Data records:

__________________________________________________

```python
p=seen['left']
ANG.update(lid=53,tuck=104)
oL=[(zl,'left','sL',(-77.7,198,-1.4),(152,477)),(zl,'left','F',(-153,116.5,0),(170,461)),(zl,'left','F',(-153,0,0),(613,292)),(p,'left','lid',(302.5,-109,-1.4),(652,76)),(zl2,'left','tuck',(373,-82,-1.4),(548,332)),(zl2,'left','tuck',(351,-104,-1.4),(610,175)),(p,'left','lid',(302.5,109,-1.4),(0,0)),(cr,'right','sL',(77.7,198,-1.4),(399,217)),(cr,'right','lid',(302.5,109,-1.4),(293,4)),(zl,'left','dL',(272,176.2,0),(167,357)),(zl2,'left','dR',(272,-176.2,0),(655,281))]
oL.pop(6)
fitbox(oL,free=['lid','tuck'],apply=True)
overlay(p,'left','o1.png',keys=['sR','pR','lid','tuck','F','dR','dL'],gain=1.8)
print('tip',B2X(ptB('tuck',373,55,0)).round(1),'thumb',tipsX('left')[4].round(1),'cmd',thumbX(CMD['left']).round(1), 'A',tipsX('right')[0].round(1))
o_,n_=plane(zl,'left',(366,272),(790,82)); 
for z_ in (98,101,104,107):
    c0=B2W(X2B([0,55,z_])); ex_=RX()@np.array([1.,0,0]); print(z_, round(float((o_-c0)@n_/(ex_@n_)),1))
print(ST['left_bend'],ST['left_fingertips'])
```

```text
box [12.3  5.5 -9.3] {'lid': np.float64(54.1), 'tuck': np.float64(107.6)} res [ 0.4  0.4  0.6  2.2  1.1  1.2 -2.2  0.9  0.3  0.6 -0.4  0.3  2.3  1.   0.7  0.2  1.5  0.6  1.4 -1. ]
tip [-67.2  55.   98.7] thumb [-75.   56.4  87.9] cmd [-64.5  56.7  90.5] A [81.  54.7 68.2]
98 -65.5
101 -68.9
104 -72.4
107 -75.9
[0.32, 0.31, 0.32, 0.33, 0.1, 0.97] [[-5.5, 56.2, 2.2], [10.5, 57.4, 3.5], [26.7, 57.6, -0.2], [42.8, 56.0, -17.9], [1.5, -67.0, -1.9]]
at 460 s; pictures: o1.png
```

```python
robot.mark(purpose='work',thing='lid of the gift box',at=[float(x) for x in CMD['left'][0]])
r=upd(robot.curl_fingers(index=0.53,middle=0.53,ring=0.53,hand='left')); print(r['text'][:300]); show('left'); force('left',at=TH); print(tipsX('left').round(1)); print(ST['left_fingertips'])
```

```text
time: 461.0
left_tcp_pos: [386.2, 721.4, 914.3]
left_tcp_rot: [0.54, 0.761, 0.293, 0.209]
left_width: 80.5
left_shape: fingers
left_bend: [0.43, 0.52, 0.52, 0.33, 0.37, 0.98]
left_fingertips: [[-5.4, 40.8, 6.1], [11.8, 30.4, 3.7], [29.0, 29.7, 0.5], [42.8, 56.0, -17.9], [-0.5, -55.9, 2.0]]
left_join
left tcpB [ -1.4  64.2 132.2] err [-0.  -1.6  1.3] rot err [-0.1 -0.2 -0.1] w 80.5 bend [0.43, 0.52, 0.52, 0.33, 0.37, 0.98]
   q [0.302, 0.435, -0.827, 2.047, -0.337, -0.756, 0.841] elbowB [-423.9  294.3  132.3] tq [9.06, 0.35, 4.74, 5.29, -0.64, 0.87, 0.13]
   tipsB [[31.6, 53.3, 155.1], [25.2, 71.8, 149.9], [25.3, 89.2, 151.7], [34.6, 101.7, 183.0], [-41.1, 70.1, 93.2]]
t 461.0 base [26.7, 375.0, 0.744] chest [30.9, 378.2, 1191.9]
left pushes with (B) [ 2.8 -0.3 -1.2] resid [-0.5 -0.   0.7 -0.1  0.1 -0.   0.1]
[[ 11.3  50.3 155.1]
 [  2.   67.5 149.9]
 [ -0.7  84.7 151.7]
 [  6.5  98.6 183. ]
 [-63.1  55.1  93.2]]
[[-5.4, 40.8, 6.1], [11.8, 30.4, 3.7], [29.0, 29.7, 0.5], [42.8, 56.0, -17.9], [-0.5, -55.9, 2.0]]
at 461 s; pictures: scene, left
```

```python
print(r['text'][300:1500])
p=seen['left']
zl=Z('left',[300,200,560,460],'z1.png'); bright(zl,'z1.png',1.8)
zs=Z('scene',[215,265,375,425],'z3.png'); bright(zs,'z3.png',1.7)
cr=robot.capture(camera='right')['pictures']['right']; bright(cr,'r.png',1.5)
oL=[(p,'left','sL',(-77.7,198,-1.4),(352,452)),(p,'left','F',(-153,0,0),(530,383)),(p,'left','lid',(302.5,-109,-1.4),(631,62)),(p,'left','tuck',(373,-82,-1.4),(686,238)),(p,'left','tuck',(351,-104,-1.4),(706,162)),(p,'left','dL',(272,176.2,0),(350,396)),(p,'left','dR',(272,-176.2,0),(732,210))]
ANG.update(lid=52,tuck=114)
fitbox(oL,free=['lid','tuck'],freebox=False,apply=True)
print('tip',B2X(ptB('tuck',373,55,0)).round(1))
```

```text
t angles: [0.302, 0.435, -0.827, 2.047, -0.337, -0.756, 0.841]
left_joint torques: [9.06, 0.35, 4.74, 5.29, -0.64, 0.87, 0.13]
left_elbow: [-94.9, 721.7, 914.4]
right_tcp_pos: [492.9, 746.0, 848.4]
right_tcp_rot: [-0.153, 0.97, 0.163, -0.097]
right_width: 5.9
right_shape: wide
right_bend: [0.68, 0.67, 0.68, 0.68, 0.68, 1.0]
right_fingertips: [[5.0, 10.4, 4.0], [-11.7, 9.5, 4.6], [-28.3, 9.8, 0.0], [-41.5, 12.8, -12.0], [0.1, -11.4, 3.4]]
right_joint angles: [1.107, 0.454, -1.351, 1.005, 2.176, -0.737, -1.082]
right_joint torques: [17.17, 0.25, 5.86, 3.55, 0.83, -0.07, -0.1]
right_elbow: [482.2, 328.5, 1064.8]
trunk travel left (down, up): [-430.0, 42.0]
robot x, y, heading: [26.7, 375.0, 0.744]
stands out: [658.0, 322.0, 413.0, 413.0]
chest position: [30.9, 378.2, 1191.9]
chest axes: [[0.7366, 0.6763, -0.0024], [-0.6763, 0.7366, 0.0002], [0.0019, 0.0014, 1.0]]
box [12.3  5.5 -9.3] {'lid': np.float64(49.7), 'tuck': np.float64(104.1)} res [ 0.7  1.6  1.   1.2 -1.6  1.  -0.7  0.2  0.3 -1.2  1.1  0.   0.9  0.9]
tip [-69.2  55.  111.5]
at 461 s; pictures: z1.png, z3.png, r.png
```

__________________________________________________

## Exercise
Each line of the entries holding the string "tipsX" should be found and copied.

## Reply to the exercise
print('tip',B2X(ptB('tuck',373,55,0)).round(1),'thumb',tipsX('left')[4].round(1),'cmd',thumbX(CMD['left']).round(1), 'A',tipsX('right')[0].round(1))
r=upd(robot.curl_fingers(index=0.53,middle=0.53,ring=0.53,hand='left')); print(r['text'][:300]); show('left'); force('left',at=TH); print(tipsX('left').round(1)); print(ST['left_fingertips'])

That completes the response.